Highlight des heutigen Tages war aber die Holzstabkirche von Heddal. Obwohl mit 20 metern Länge und 26 Metern Höhe doch recht klein, ist diese Kirche ganz imposant. Teile der Kirche stammen aus dem 12. Jahrhundert und sie gilt als eine der ältesten, schönsten und höchsten ihrer Art in Norwegen. Eigentlich zählt sie zu den meistbesuchten Attraktionen des Landes, aber ich war ganz alleine dort. Lag vermutlich am Wetter 😉

 

 

Im Hintergrund grüßten die Berge der Telemark und da nun auch mein linkes Knie Probleme machte, war ich froh nicht über diese Berge fahren zu müssen. Die Kälte schien sich doch in den Gelenken eingenistet zu haben.

Nach 120 Tagenskilometern baute ich mein Zelt wieder im Wald auf – diesmal mit weniger Schnee, aber umso mehr Elchspuren rundherum.
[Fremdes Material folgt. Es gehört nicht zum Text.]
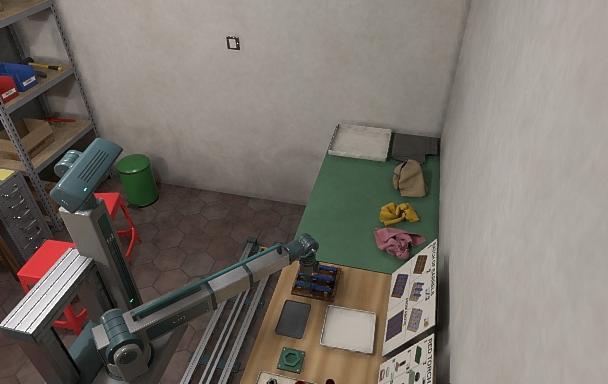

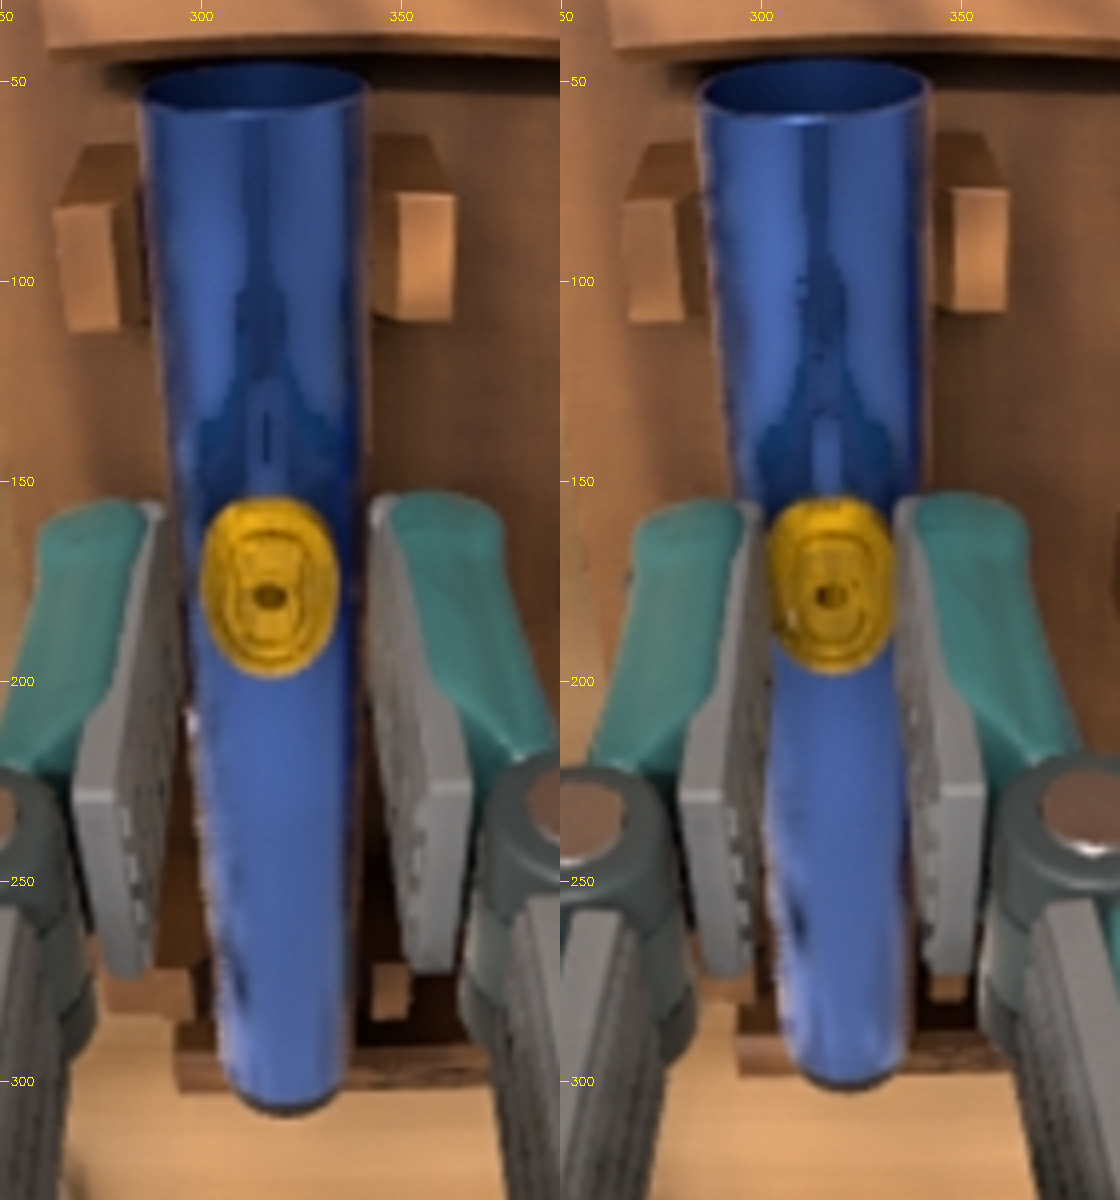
Der nächste Tag zeigt meinem Körper die Grenzen. Das rechte Bein schmerzte plötzlich derart stark, dass an ein Weiterradeln nicht zu denken war. Es lag nicht am Knie, sondern am Oberschenkel. Der Schmerz sitzt tief und ein radeln geht nur mit Müh und Not. Trotzdem fahre ich noch drei Pässe, aber der letzte hat Konsequenzen: nix geht mehr. Ich mache eine längere Pause – leider tritt keine Besserung ein. Ich versuche noch in Richtung Küste weiter zu radeln, in der Hoffnung auf weniger Schnee und Kälte. Leider tritt das Gegenteil ein. Aber wenigstens verfügt der Zeltplatz bei dem Örtchen Vik heute über eine warme Dusche. Noch einmal keimt Hoffnung auf, dass es morgen vielleicht besser geworden ist.

Die Hoffnung stirbt bekanntlich zuletzt, aber in meinem Fall war sie definitiv tot. Nix geht mehr – aus und vorbei. Mist. Die Reise hat ein jähes Ende gefunden, mein Bein und mittlerweile auch meine Knie schmerzen. In der Nacht ist neuer Schnee gefallen. Das machte die 50 km bis nach Nelauk recht rutschig und gefährlich.
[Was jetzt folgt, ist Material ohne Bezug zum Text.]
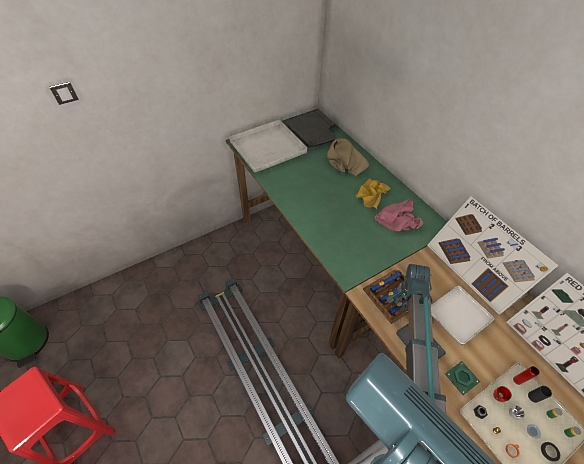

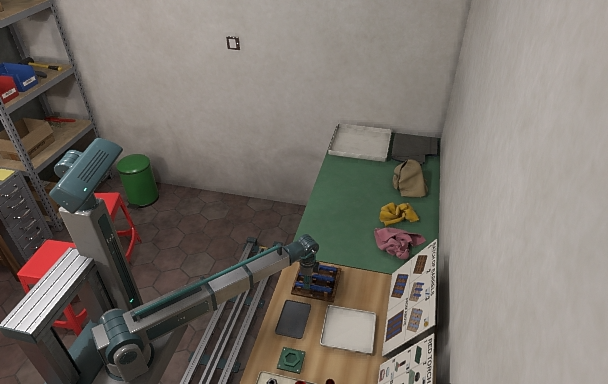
Ich nehme den Zug zurück nach Oslo, ziehe meinen Rückflug vor und bin traurig. Aber noch eine Nacht im Zelt lasse ich mir nicht nehmen. In der Nähe der Bahnstation, an der am nächsten Morgen der Zug nach Oslo geht, baue ich noch ein letztes Mal mein Zelt auf.

Da erneut Schnee gefallen ist, muss ich mit einer Einfahrt zu einem Umspannwerk als Zeltplatz vorlieb nehmen. Im Wald war kein Durchkommen.

Nach 360 Radelkilometern endete diese Tour. Ich machte mir Sorgen um meine Beine und Knie, dachte schon, dass es nun nicht mehr ohne Schmerzen mehr geht, aber bereits im Jahr darauf konnte ich mich in Marokko vom Gegenteil überzeugen. Es war die Kälte, die mir in die Glieder gefahren ist und somit meinen Osterurlaub zu einem echten (bösen) Überraschungs-Ei machte.